Prof. Steve Wedge
Steve is a research bioscientist with expertise in cancer drug discovery and translational development from a career spanning >30 years in industry and academia. He is experienced in target selection/validation, through hit-identification, hit-to-lead and lead optimisation, candidate selection, preparation of regulatory documentation, and leadership of supporting translational science programmes. He has also contributed to 82 papers that have over 8,000 citations (h-index 41, i10-index 82).
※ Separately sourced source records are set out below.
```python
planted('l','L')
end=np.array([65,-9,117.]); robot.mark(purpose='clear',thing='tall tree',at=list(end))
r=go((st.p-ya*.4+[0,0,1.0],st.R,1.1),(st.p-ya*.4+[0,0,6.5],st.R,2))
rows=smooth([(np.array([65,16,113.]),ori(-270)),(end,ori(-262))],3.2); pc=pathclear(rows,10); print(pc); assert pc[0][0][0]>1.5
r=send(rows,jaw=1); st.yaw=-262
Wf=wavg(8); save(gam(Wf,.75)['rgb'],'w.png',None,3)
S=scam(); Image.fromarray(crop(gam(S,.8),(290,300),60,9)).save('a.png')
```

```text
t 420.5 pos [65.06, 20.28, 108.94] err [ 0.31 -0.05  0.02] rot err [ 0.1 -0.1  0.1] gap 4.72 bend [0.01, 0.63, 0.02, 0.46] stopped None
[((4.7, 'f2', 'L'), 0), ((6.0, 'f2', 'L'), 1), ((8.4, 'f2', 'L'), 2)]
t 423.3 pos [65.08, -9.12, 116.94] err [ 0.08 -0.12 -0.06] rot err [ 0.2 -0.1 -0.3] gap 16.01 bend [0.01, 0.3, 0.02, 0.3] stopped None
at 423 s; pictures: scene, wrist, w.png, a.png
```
Discovery of Caprelsa®. Steve was lead bioscientist on the AstraZeneca programme that resulted in the discovery of Caprelsa® (ZD6474, vandetanib; *Wedge S.R. et al., Cancer Res., 62(16): 4645-4655, 2002), the first targeted therapy to be registered for the treatment of advanced medullary thyroid cancer. The compound is currently marketed by Sanofi Genzyme.
Discovery of 12 other candidate oncology therapies (7 evaluated clinically). Steve was a contributor to the discovery of 10 other Candidate small molecule drugs whilst at AstraZeneca (1996-2012), 5 of which progressed from early concept into clinical trials: a selective VEGFR inhibitor (AZD2171; cediranib), a CDK2 inhibitor (AZD5438), an aurora kinase inhibitor (AZD1152), a PI3Kb inhibitor (AZD8186), and a novel anti-androgen (AZD3514). More recently, he contributed to the discovery of the MDM2-p53 inhibitor ASTX295 at Newcastle University, in partnership with Astex Pharmaceuticals, which entered Phase I/II clinical evaluation in July 2019. Steve also originally characterised the subcellular trafficking, pharmacokinetics and therapeutic efficacy of novel polymeric delivery systems for anthracycline chemotherapy during his PhD; an approach which subsequently reached Phase II clinical evaluation in patients with breast, lung and colorectal cancer.
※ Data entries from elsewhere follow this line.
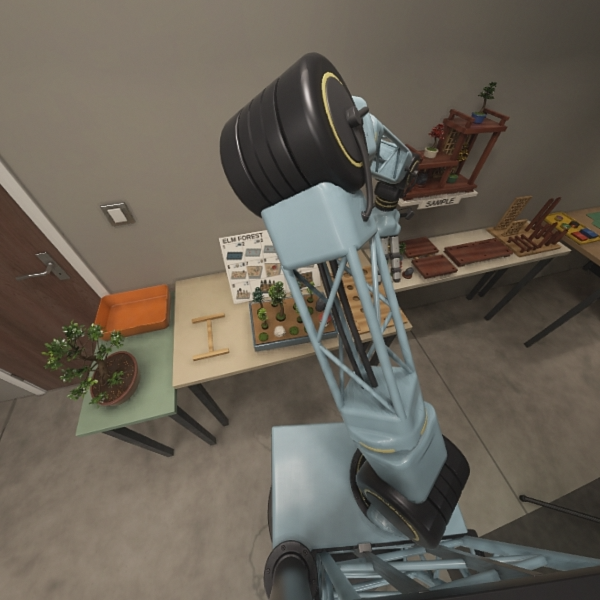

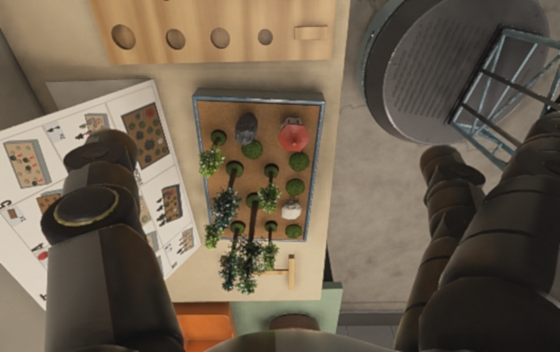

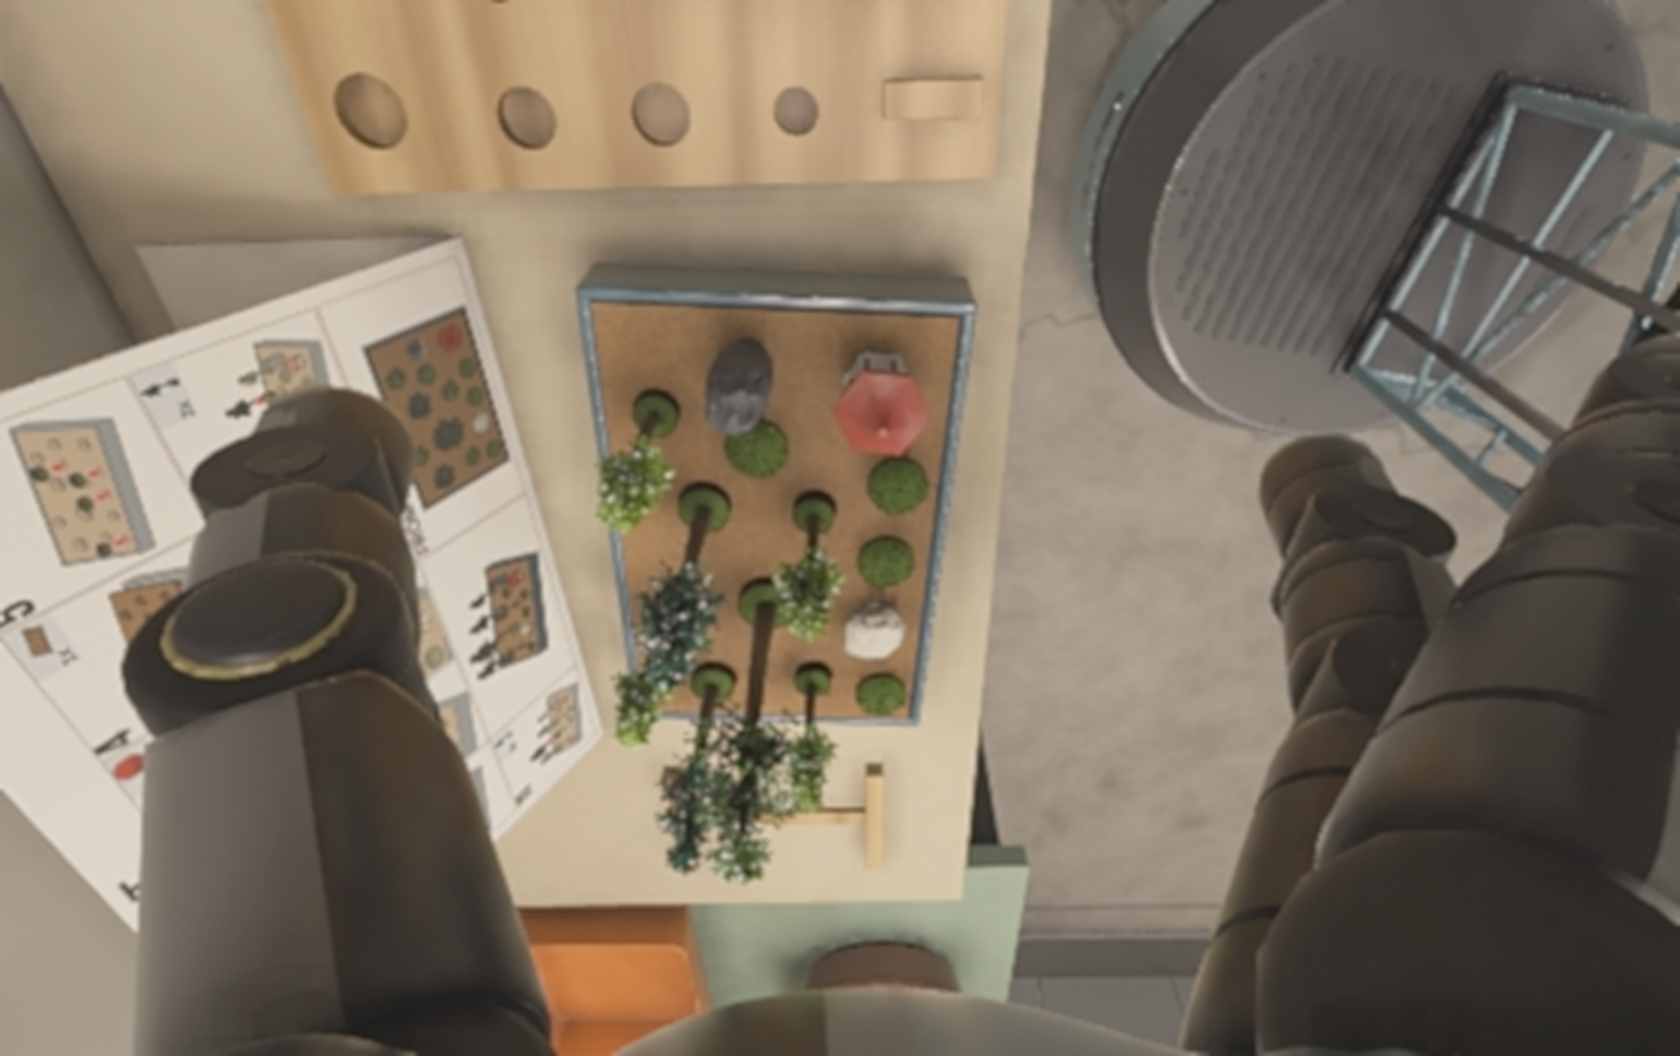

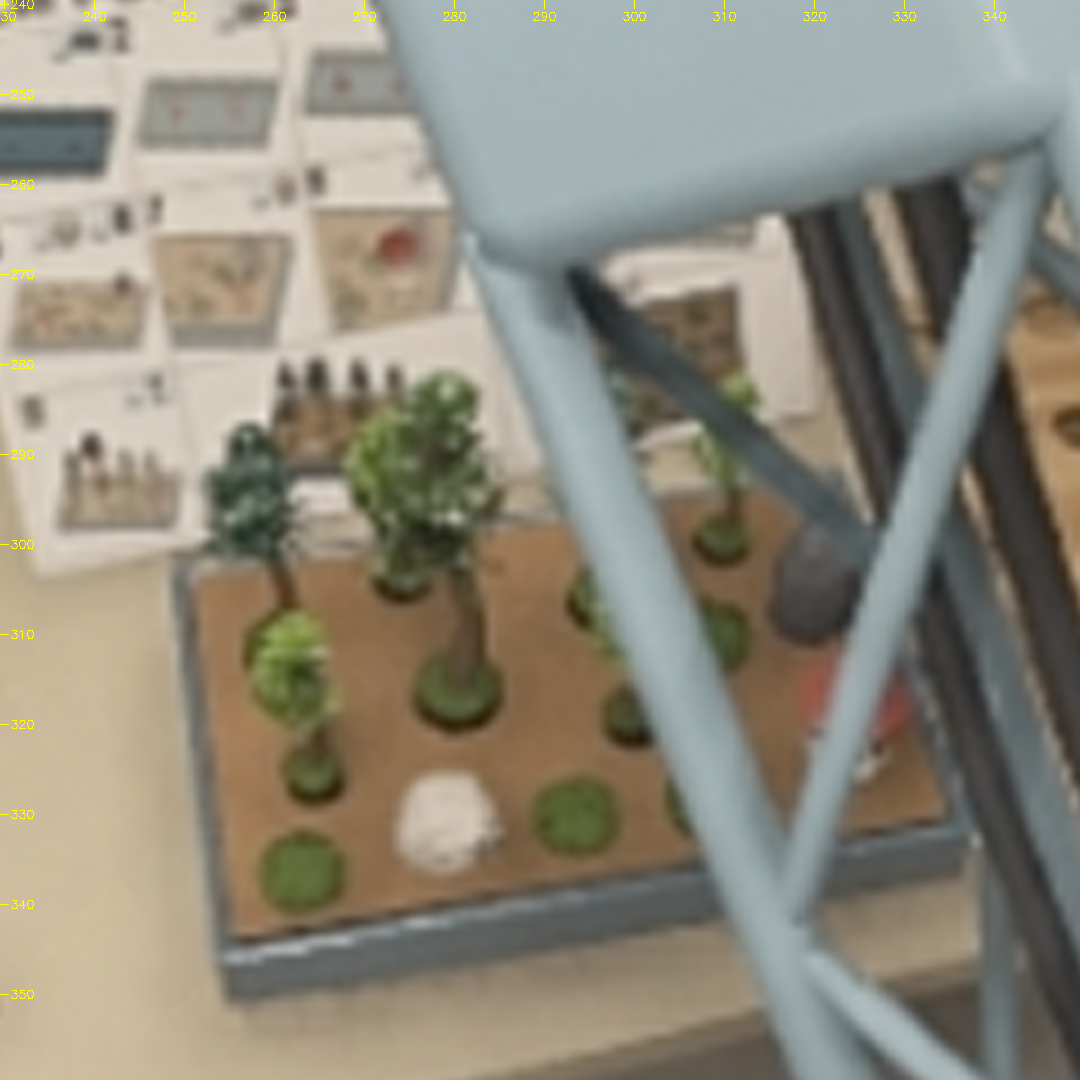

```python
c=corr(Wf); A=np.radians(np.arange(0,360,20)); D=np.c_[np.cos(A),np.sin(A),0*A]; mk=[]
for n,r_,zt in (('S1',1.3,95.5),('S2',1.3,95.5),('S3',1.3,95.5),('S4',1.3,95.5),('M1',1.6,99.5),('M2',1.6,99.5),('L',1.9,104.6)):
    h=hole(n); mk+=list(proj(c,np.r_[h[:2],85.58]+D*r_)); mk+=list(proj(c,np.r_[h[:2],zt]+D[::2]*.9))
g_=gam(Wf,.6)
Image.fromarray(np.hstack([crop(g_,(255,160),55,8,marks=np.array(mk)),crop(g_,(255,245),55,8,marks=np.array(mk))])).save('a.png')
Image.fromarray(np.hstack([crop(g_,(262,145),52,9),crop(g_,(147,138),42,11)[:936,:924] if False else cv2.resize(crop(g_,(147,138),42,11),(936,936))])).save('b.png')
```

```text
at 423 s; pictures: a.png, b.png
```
Translational development of novel cancer therapeutics. Steve has examined, and published on (2002 – 2019), the translational development of novel therapeutics with varied mechanisms of action to experimentally evaluate scheduling, biomarkers, mechanism of action or their use in combination. In addition to the candidate drugs detailed above, this has included an EGFR inhibitor (Iressa), MEK inhibitor (Selumetinib), PARP inhibitor (olaparib), a PDGFR inhibitor (AZD2932), an mTOR1/2 inhibitor (AZD6244), an MCT1 inhibitor (AZD3965) and a DNA-PK inhibitor (NU5455).
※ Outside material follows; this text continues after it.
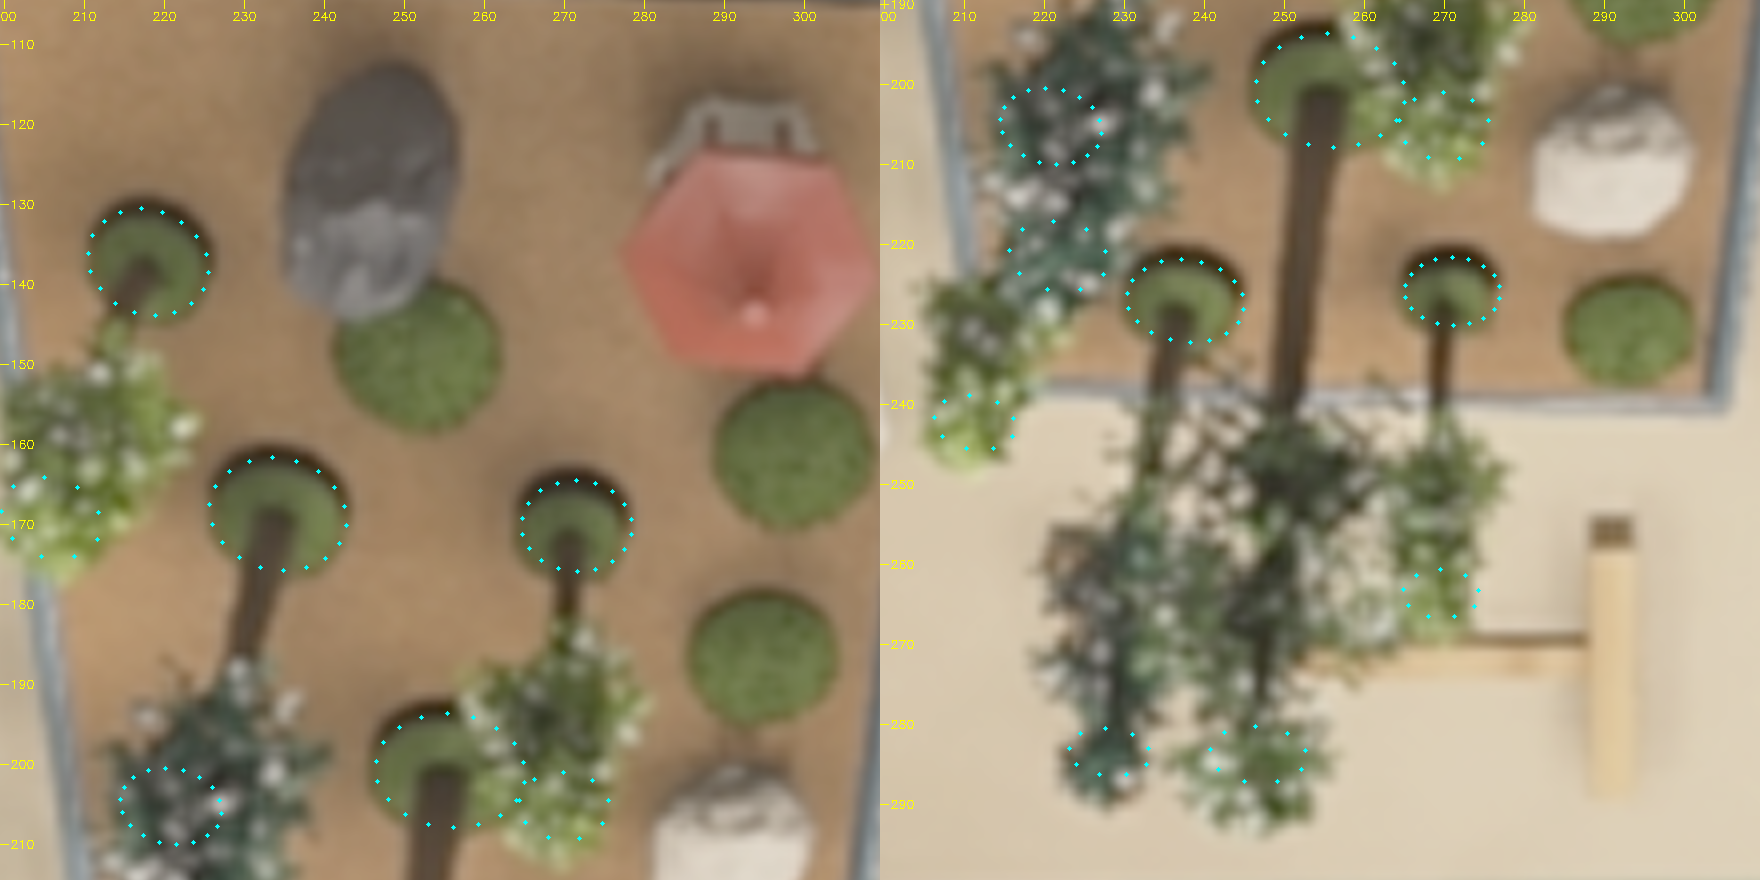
Development of temozolomide. Steve determined the clinical pharmacokinetics of temozolomide as part of a study to define an acceptable clinical chronic daily dose for combination with extended fractionated radiotherapy and evaluated the interaction between the two preclinically; a combination regimen that subsequently became (and remains) the standard of care for patients with newly diagnosed glioblastoma multiforme.